Griffith's Valuation of 1860 records that Nos. 3–13 College Place North were owned by Thomas McCammon, a tanner, leather merchant, and flour miller who operated from a tannery on King Street directly to the north, and who was also the lessor of a number of other dwellings in the area. In 1860, No. 9 was occupied by Caroline Cunningham and valued at £10, slightly above the £9 attributed to the other houses on the terrace. By 1868 a Ms. Lloyd had taken possession. Robert Beattie, a mechanic, was recorded as tenant in 1877 and 1880, and also occupied the adjoining No. 7 in 1880. By 1881 John Ballagh was in residence, remaining until some point before the Belfast Revaluation of 1900, by which time ownership of the terrace had passed to Samuel Gibson, a druggist and general merchant with properties on King Street. The 1900 Revaluation described No. 9 as a two-storey dwelling approximately fifty years old, fitted with gas installations, and possessing five inhabited rooms including sitting rooms and bedrooms but excluding the kitchen. Its value was slightly increased to £10 10s, and the occupant at that time was Samuel James, who paid an annual rent of £17. The 1901 Census records Samuel James (aged 50, Church of Ireland) as a Sergeant in the Royal Irish Constabulary, living at the address with his wife Evangeline (aged 40) and their seven children. The census building return described the dwelling as a second-class house consisting of six rooms with no out offices. By 1910, John Dermot was recorded as occupant; the 1911 Census records Dermot (aged 42, Roman Catholic) as a constable in the Royal Irish Constabulary, residing there with his wife Annie (aged 32) and their four infant children, with no alteration noted to the property's description. Despite James having vacated around 1910, he continued to be recorded in the Annual Revisions until their cancellation in 1930. At least one other occupant, Maud McMahon, was recorded at the address from 1918 and was still in residence at the time of the First General Revaluation of Northern Ireland in 1935, when the property was revalued at £13 10s. McMahon had vacated by the Second General Revaluation, and by 1956 the property was occupied by a Mr. or Mrs. B. Kelly. The value stood at £14 by the end of that revaluation in 1972.

The terrace was listed in 1977 on the grounds that it represented a rare surviving example of two-storey early 19th-century housing in the area. In the period following its listing, the group fell into disrepair through neglect and vandalism, and by the 1990s over half of the houses on the terrace lay vacant, though No. 9 was among those maintained in generally good condition. James Neill's original Victorian mill was demolished in 1986–87 and replaced with the current structure. In 1992, Neill's Mill requested the delisting of College Place North with the intention of demolishing the terrace and incorporating the site into the factory.
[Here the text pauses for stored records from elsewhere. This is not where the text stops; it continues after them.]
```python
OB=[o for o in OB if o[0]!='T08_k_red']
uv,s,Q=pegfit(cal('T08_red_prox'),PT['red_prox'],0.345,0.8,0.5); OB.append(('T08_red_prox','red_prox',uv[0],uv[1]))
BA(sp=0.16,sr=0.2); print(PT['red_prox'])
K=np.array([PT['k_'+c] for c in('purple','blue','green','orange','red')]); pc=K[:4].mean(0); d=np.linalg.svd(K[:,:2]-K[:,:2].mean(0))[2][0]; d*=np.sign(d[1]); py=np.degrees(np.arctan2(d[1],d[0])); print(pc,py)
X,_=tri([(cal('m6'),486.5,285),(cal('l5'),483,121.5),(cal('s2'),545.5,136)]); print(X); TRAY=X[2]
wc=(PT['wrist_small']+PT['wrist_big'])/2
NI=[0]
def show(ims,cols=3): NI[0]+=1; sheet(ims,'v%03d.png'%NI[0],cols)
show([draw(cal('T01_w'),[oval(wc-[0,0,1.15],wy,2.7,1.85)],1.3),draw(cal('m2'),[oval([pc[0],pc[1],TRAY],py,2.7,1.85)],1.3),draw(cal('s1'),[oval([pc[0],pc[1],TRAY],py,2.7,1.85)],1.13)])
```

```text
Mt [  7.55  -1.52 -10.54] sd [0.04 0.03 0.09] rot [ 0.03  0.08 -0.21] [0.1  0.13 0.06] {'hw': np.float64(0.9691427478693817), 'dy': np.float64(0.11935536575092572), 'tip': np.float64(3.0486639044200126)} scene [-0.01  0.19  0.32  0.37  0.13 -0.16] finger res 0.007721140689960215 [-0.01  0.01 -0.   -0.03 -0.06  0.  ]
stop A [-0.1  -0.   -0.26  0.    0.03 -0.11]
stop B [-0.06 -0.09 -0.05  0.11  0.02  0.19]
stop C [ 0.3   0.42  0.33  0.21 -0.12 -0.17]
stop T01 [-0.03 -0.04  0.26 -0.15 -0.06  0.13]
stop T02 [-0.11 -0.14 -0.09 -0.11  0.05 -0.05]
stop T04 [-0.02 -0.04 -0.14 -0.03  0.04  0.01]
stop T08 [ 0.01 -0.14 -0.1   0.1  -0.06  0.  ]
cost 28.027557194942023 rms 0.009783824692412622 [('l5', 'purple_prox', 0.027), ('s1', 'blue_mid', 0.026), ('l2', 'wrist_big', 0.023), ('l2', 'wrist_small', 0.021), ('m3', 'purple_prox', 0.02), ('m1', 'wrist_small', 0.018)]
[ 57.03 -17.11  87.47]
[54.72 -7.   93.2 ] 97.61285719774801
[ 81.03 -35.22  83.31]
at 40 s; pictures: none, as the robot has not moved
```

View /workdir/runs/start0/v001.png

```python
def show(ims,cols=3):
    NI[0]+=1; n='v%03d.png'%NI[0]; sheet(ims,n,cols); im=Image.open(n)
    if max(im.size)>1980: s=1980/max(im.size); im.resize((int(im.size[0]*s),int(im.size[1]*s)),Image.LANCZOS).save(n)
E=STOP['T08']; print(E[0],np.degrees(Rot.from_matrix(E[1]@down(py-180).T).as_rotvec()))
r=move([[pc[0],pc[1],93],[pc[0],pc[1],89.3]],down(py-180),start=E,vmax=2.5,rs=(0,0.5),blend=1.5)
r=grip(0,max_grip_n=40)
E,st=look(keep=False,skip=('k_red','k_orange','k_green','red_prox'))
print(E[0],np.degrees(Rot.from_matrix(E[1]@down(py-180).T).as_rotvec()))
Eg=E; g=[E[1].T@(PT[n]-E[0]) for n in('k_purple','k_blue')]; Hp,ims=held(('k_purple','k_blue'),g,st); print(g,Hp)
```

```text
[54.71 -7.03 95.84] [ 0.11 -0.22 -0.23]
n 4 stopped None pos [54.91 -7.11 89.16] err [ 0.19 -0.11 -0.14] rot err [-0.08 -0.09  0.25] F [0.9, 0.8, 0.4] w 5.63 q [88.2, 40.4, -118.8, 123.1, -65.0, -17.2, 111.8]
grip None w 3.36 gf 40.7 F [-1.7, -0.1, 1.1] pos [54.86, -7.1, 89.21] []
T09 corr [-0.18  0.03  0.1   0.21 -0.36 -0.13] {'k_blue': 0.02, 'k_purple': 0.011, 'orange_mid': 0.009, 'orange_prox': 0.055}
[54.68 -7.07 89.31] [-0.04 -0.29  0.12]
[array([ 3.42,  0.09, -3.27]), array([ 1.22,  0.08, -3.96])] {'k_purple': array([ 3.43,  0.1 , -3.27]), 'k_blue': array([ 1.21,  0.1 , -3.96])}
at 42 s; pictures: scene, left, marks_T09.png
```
The request was rejected, and a renovation project was subsequently carried out on Nos. 3–13, restoring the original character of the terrace.

Charles Brett, writing in 1985, described Nos. 3–13 College Place North as "enchanting little two-storey mid-Georgian houses" and praised the intact glazing bars, though he attributed the terrace to a period earlier than the evidence supports; the terrace most certainly post-dates the 1832–33 Ordnance Survey map and was most likely built around 1840–50. Patton, writing in 1993 at the time of the restoration, described Nos. 3–9 as an "obtuse-angled terrace of two-storey red-brick houses with some surviving three-lobe fanlights over four-panel doors in simple doorcases." The original fanlight at No. 9 is the only example among the terrace to have survived, and the glazing bars noted by Brett have also been maintained.